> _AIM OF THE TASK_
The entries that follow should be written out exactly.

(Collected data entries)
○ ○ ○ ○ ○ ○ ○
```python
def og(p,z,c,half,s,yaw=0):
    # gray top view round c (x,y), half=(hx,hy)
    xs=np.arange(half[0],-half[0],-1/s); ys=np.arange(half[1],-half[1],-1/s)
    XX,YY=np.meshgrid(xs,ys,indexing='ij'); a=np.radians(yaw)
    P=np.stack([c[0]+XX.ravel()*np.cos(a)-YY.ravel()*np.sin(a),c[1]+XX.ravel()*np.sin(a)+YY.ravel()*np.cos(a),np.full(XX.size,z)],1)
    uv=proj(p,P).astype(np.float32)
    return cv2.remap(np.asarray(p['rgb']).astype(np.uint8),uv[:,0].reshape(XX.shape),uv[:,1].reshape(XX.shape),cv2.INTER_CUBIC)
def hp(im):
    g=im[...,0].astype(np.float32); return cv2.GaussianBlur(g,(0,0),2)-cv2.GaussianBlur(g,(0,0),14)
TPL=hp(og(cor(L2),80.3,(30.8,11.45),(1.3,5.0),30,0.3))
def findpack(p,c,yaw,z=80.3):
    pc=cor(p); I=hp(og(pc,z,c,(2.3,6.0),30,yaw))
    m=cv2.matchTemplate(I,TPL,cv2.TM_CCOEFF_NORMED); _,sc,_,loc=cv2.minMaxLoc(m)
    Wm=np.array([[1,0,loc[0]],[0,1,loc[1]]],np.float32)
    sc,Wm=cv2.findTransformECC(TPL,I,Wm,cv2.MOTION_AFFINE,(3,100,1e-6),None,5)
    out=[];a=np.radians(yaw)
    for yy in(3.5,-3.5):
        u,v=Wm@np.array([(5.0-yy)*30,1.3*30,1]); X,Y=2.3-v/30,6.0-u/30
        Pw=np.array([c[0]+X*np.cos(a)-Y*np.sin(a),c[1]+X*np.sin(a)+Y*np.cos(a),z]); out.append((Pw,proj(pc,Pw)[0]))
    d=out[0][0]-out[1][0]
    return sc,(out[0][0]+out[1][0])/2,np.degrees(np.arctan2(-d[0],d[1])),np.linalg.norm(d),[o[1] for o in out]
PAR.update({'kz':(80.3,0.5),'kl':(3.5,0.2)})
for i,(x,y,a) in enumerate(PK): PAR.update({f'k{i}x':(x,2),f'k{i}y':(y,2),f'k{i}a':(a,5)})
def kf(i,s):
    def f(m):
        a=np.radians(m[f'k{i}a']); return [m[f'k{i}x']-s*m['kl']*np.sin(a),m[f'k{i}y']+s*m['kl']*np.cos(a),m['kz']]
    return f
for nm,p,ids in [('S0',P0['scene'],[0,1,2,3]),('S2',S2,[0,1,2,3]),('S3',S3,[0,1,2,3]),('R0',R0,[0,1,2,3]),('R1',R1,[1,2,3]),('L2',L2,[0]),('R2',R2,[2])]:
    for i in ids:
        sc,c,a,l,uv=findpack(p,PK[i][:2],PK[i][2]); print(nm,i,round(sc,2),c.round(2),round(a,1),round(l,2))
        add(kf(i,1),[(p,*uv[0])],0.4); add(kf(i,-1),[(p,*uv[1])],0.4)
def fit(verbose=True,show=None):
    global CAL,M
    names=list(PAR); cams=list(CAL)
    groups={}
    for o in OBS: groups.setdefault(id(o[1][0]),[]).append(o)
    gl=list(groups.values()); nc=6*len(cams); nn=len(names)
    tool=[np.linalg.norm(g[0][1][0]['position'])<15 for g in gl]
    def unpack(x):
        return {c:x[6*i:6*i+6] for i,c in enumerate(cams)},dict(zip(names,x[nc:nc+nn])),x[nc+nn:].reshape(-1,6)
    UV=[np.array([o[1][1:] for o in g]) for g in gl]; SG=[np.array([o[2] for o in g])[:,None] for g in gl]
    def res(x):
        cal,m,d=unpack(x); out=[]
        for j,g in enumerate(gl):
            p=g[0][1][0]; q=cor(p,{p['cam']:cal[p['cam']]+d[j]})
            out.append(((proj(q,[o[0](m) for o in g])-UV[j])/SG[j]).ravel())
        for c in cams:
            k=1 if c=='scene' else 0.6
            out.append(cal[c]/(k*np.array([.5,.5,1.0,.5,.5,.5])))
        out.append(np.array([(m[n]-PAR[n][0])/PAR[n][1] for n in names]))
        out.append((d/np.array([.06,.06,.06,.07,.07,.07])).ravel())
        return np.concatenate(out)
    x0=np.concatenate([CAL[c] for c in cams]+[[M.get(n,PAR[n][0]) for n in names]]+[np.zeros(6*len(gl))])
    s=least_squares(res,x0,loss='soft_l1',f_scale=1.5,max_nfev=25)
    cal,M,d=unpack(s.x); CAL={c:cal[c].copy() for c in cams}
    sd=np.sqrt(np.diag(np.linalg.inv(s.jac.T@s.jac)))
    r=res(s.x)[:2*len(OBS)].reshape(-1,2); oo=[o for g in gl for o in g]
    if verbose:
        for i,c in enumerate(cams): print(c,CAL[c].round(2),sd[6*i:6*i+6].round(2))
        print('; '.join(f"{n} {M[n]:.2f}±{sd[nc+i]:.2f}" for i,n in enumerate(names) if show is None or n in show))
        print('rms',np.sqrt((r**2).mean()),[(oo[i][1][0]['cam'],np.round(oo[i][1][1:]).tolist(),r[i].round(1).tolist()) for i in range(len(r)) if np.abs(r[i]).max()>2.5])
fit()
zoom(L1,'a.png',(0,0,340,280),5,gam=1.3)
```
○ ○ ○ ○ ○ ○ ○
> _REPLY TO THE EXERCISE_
```python
def og(p,z,c,half,s,yaw=0):
    # gray top view round c (x,y), half=(hx,hy)
    xs=np.arange(half[0],-half[0],-1/s); ys=np.arange(half[1],-half[1],-1/s)
    XX,YY=np.meshgrid(xs,ys,indexing='ij'); a=np.radians(yaw)
    P=np.stack([c[0]+XX.ravel()*np.cos(a)-YY.ravel()*np.sin(a),c[1]+XX.ravel()*np.sin(a)+YY.ravel()*np.cos(a),np.full(XX.size,z)],1)
    uv=proj(p,P).astype(np.float32)
    return cv2.remap(np.asarray(p['rgb']).astype(np.uint8),uv[:,0].reshape(XX.shape),uv[:,1].reshape(XX.shape),cv2.INTER_CUBIC)
def hp(im):
    g=im[...,0].astype(np.float32); return cv2.GaussianBlur(g,(0,0),2)-cv2.GaussianBlur(g,(0,0),14)
TPL=hp(og(cor(L2),80.3,(30.8,11.45),(1.3,5.0),30,0.3))
def findpack(p,c,yaw,z=80.3):
    pc=cor(p); I=hp(og(pc,z,c,(2.3,6.0),30,yaw))
    m=cv2.matchTemplate(I,TPL,cv2.TM_CCOEFF_NORMED); _,sc,_,loc=cv2.minMaxLoc(m)
    Wm=np.array([[1,0,loc[0]],[0,1,loc[1]]],np.float32)
    sc,Wm=cv2.findTransformECC(TPL,I,Wm,cv2.MOTION_AFFINE,(3,100,1e-6),None,5)
    out=[];a=np.radians(yaw)
    for yy in(3.5,-3.5):
        u,v=Wm@np.array([(5.0-yy)*30,1.3*30,1]); X,Y=2.3-v/30,6.0-u/30
        Pw=np.array([c[0]+X*np.cos(a)-Y*np.sin(a),c[1]+X*np.sin(a)+Y*np.cos(a),z]); out.append((Pw,proj(pc,Pw)[0]))
    d=out[0][0]-out[1][0]
    return sc,(out[0][0]+out[1][0])/2,np.degrees(np.arctan2(-d[0],d[1])),np.linalg.norm(d),[o[1] for o in out]
PAR.update({'kz':(80.3,0.5),'kl':(3.5,0.2)})
for i,(x,y,a) in enumerate(PK): PAR.update({f'k{i}x':(x,2),f'k{i}y':(y,2),f'k{i}a':(a,5)})
def kf(i,s):
    def f(m):
        a=np.radians(m[f'k{i}a']); return [m[f'k{i}x']-s*m['kl']*np.sin(a),m[f'k{i}y']+s*m['kl']*np.cos(a),m['kz']]
    return f
for nm,p,ids in [('S0',P0['scene'],[0,1,2,3]),('S2',S2,[0,1,2,3]),('S3',S3,[0,1,2,3]),('R0',R0,[0,1,2,3]),('R1',R1,[1,2,3]),('L2',L2,[0]),('R2',R2,[2])]:
    for i in ids:
        sc,c,a,l,uv=findpack(p,PK[i][:2],PK[i][2]); print(nm,i,round(sc,2),c.round(2),round(a,1),round(l,2))
        add(kf(i,1),[(p,*uv[0])],0.4); add(kf(i,-1),[(p,*uv[1])],0.4)
def fit(verbose=True,show=None):
    global CAL,M
    names=list(PAR); cams=list(CAL)
    groups={}
    for o in OBS: groups.setdefault(id(o[1][0]),[]).append(o)
    gl=list(groups.values()); nc=6*len(cams); nn=len(names)
    tool=[np.linalg.norm(g[0][1][0]['position'])<15 for g in gl]
    def unpack(x):
        return {c:x[6*i:6*i+6] for i,c in enumerate(cams)},dict(zip(names,x[nc:nc+nn])),x[nc+nn:].reshape(-1,6)
    UV=[np.array([o[1][1:] for o in g]) for g in gl]; SG=[np.array([o[2] for o in g])[:,None] for g in gl]
    def res(x):
        cal,m,d=unpack(x); out=[]
        for j,g in enumerate(gl):
            p=g[0][1][0]; q=cor(p,{p['cam']:cal[p['cam']]+d[j]})
            out.append(((proj(q,[o[0](m) for o in g])-UV[j])/SG[j]).ravel())
        for c in cams:
            k=1 if c=='scene' else 0.6
            out.append(cal[c]/(k*np.array([.5,.5,1.0,.5,.5,.5])))
        out.append(np.array([(m[n]-PAR[n][0])/PAR[n][1] for n in names]))
        out.append((d/np.array([.06,.06,.06,.07,.07,.07])).ravel())
        return np.concatenate(out)
    x0=np.concatenate([CAL[c] for c in cams]+[[M.get(n,PAR[n][0]) for n in names]]+[np.zeros(6*len(gl))])
    s=least_squares(res,x0,loss='soft_l1',f_scale=1.5,max_nfev=25)
    cal,M,d=unpack(s.x); CAL={c:cal[c].copy() for c in cams}
    sd=np.sqrt(np.diag(np.linalg.inv(s.jac.T@s.jac)))
    r=res(s.x)[:2*len(OBS)].reshape(-1,2); oo=[o for g in gl for o in g]
    if verbose:
        for i,c in enumerate(cams): print(c,CAL[c].round(2),sd[6*i:6*i+6].round(2))
        print('; '.join(f"{n} {M[n]:.2f}±{sd[nc+i]:.2f}" for i,n in enumerate(names) if show is None or n in show))
        print('rms',np.sqrt((r**2).mean()),[(oo[i][1][0]['cam'],np.round(oo[i][1][1:]).tolist(),r[i].round(1).tolist()) for i in range(len(r)) if np.abs(r[i]).max()>2.5])
fit()
zoom(L1,'a.png',(0,0,340,280),5,gam=1.3)
```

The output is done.